By Yvonne Blackwood~

A few years ago I was touring Istanbul when I had an interesting encounter with Nazik, a young Turkish gentleman. I was with a group of tourists when Vilma, my touring buddy, and I decided to go off on our own. At the time the bustling city of Istanbul seemed harmless enough. We headed for the Hagia Sofia only to find a queue a mile long, waiting to enter. It was a hot day in September, and since we did not want to get baked waiting in line, we decided not to join the queue. We dashed across the street and headed toward another mosque. It was the Blue Mosque, one of the major tourist attractions in the city, and it’s an active one—it was prayer time. What should we do? How long would we have to wait?

The Blue Mosque, Istanbul-still active
The Blue Mosque, Istanbul-still active

Our bus driver had given us clear instructions about where and when our group should meet with him. We still had a couple of hours to go. We were walking slowly back to the meeting place when a young Turk, waving his hands frantically, called out to us from the side of the road. “Come and see my store. We have lots of nice rugs,” he said. I politely said thank you, and assured him that we did not want any rugs. “Come, come, we have very nice rugs,” he insisted. Vilma reiterated that we did not need anything.

Then he said the magic words! “Look, you don’t have to buy anything, just come and have a nice cup of tea with us then you can go.” He seemed like such an honest, hard-working man, and we had time to spare. We followed him to his store which was on a short street that ran off the main road. He said his name was Nazik, and gave us his business card. He pulled out comfortable chairs for us to sit. Within minutes Nazik’s assistant came into the room with a quaint, double-spout teapot and little glasses placed on saucers. Nazik poured tea for us and as we sipped the delicious, rich-dark Turkish tea, he told us about himself. He had travelled to the United States where he has relatives and had been to Canada.

Turkish Tea served in glasses
Turkish Tea served in glasses

While Nazik spoke, his assistant had been subtly bringing in several beautiful rugs which he rolled out in front of us like magic carpets!
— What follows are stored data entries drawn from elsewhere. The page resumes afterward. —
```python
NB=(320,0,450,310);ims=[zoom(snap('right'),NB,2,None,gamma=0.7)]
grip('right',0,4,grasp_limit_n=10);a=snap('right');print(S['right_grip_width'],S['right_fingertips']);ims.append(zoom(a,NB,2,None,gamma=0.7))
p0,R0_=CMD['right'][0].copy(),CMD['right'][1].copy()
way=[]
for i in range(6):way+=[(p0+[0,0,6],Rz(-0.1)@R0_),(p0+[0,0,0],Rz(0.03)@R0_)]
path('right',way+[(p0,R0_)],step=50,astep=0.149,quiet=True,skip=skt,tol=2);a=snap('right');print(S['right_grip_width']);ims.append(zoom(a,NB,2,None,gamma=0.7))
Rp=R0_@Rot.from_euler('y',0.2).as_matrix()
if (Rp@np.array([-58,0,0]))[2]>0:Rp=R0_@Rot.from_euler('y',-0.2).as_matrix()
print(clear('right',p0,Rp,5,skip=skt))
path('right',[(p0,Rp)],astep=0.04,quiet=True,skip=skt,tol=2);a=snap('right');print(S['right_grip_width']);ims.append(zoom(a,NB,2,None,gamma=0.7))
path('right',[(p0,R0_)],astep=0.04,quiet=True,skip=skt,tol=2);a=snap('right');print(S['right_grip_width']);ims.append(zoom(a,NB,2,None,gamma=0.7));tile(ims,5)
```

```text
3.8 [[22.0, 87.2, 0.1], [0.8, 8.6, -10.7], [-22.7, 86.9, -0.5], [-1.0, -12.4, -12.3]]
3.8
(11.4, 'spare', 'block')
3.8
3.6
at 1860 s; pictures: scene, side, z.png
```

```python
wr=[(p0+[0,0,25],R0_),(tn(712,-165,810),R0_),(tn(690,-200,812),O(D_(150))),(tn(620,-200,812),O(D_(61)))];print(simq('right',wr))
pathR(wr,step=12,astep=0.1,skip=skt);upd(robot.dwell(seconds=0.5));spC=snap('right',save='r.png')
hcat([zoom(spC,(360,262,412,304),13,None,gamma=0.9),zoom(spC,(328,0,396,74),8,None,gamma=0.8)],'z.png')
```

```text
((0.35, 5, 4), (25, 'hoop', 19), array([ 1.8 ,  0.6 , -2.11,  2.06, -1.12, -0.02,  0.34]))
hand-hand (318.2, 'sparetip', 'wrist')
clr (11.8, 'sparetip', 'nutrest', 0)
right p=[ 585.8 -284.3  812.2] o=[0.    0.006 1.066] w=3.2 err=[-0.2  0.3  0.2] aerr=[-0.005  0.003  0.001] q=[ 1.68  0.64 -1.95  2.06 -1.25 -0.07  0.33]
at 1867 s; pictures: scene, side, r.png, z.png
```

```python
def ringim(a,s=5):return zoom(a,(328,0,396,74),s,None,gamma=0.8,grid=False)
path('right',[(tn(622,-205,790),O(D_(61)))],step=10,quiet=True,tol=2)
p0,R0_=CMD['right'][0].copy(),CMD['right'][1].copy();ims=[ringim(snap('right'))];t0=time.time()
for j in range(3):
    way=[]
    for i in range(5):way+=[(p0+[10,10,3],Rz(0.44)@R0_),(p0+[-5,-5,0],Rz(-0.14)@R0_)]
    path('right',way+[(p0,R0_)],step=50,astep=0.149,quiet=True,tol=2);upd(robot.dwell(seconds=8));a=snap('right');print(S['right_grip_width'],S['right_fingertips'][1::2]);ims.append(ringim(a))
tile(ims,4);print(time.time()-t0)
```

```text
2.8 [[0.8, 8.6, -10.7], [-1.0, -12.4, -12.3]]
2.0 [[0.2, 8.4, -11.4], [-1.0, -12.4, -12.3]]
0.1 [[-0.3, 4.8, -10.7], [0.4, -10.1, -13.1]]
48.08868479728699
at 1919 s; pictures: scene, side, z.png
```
Vilma reminded Nazik that we didn’t want any rugs. Besides, they’re too bulky to travel with.  “Oh just have a look. You don’t have to buy. Anyway, we can ship it to you,” he said. More rugs arrived; each more intricate than the first ones. We sipped our tea and tried to ignore the products.

Finally, Nazik said, “Okay, you don’t want rugs; how about some tablecloths?” On queue, the assistant entered with some the most magnificent table cloths—they were woven like tapestry. Unwittingly, Nazik had zeroed in on my weak spot. How could I leave without possessing one of these masterpieces?

A masterpiece Table Cloth
A masterpiece Table Cloth

Our tour guide had advised us earlier not to accept the first price offered by sellers; we should haggle. So I haggled. After Vilma and I drank two cups of Nazik’s Turkish tea, we departed from his store.  I carried a neat zippered bag with a handle, and inside was a tablecloth that one could easily hang on a living room wall. It has become by pride and joy, and a conversation piece when I entertained.

SIDE BAR:

Turkish tea, also called çay, is a type of black tea made from the Camellia sinensis leaves, similar to other teas. The Turks have developed their unique way of making and drinking tea to the extent that tea-drinking is a part of their culture and a way of life. Tea or coffee is usually offered as a sign of friendship and hospitality wherever you go in Turkey. According to World Atlas, in 2013 Turkey was the fifth largest producer of tea in the world, with China and India at first and second respectively.